I shuffle towards him and hold his head in my hands. I stroke my thumbs over his cheeks and wipe away the tears.

"We're okay." I mumble, and I pull myself up onto his lap and straddle his legs. He immediately wraps his arms around my waist and I sigh into his touch.

In a split second, he pulls me flush against him and he presses his face into the crook of my neck. I felt his body shake with sobs and I run my fingers through his hair, trying to comfort him. Our bond was still in tact, and it was sending pulsing waves of emotion that felt like punches to the stomach.

Both of our experiences were ploughing through the other like wild fire, and every wave of mental agony was killing me. I was trying my best to hold myself together for him, but with mine and his emotion intertwine within us, I was struggling.

I feel a few tears sting my eyes and I shudder as I hold the back of Eyve's head. He pushes me away and eyes me, flicking over my face and searching for some kind of vulnerability.

The speed in which he found said vulnerability was embarrassing on my part.

He puts his hands on the side of my neck and pulls my face forward. The moment his lips touch mine it felt as though he was pulling out every emotion I had locked up. While our bodies moved in sync, his pain mixed with my own.
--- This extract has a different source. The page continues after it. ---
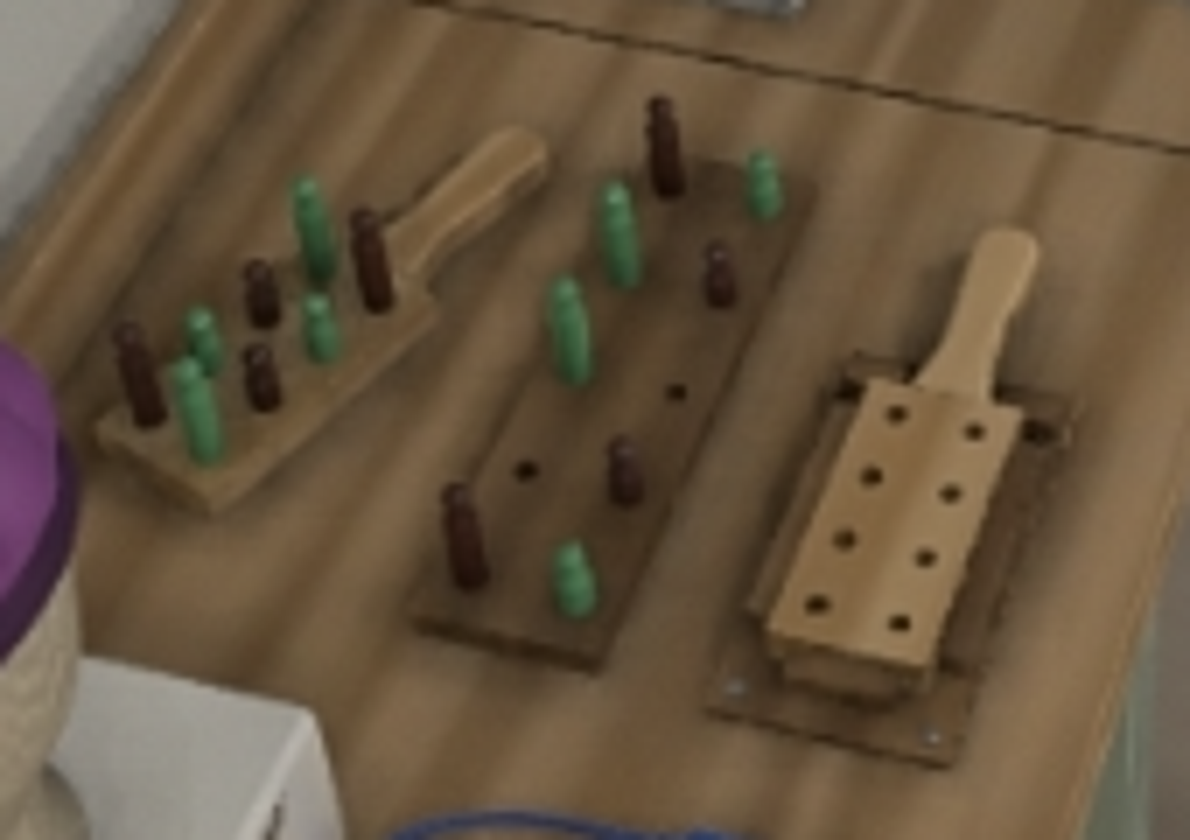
A sob escapes my throat and we separate. I keep my face close to his, and trail hard kisses across his face until my head was buried in his neck.

We both begin crying silently, our breath getting forced out of our lungs with every sob. I could feel his body shaking as I clung onto him desperately. Somehow I felt as though being closer to him would stop both my hurt and his.

But no matter how much I clawed into him and pressed myself closer into his body, we would always feel like this and the thought was killing me.

Knowing my body was miles and miles away, bleeding into a link was terrifying, and I knew this one trip to see him could make my state worse. If I died, he needed to know why. "Eyve." I sniffle and pull away to look at him.

He still holds onto me, keeping me as close as possible while we speak. His hands rub up and down on my back and it calms me somewhat. "I was shot." I say, calmly. Eyve's face goes from scrunched up and in tears to stressed and terrified in minutes. His eyes travel all over my body as he holds me at arms length.

"My other body." His body relaxes slightly. "Remember how I said if I die in this body or the other, then I am dead in both?" His body tenses yet again. "It's not fatal, but I'm bleeding. Being here could make it worse and I don't know how long the link will hold."

With the primary body being seriously injured and loosing blood, the mind becomes muddled. If that were to happen, my link would disconnect and I'd be forced back into my other body. To Eyve it would look like I collapsed, which he hardly understands.

"But you are here?" He questions. I knew this confused him. I just wanted him to understand.

"My mind is still strong, the injury isn't too bad. But if my mind is shut off in the other body then my body will not heal fast enough. Eventually the link will disconnect." I say, trying to help him understand.